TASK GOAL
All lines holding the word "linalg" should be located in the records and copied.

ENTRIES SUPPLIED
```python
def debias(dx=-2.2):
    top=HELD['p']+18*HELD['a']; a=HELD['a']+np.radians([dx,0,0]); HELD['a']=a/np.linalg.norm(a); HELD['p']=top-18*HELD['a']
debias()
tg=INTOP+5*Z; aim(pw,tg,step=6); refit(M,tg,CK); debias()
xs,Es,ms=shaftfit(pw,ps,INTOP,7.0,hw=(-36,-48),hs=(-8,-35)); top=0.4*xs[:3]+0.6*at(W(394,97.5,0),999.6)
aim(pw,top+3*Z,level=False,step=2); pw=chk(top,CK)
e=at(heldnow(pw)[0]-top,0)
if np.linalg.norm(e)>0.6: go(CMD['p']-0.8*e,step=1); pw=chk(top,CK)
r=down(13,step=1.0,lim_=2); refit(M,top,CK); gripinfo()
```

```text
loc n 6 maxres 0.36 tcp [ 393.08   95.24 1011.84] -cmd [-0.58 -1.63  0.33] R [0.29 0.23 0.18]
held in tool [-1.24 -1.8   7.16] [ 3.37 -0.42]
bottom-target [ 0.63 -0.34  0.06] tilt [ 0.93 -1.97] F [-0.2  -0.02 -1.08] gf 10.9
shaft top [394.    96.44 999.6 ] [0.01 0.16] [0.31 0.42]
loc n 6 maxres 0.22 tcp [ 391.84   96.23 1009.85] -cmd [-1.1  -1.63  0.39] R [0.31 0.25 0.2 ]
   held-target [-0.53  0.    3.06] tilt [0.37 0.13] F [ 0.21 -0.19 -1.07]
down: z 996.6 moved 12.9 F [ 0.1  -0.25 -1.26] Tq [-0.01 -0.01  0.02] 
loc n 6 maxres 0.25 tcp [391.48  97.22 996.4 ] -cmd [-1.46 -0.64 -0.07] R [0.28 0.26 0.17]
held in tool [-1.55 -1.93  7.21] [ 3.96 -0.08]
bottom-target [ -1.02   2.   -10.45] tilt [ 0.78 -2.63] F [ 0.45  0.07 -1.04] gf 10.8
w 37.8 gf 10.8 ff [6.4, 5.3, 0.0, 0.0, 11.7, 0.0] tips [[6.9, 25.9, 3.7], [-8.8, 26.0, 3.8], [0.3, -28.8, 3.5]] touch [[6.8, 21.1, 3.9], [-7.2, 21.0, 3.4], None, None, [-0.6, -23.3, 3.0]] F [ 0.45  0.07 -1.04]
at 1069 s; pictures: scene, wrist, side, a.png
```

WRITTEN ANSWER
    top=HELD['p']+18*HELD['a']; a=HELD['a']+np.radians([dx,0,0]); HELD['a']=a/np.linalg.norm(a); HELD['p']=top-18*HELD['a']
if np.linalg.norm(e)>0.6: go(CMD['p']-0.8*e,step=1); pw=chk(top,CK)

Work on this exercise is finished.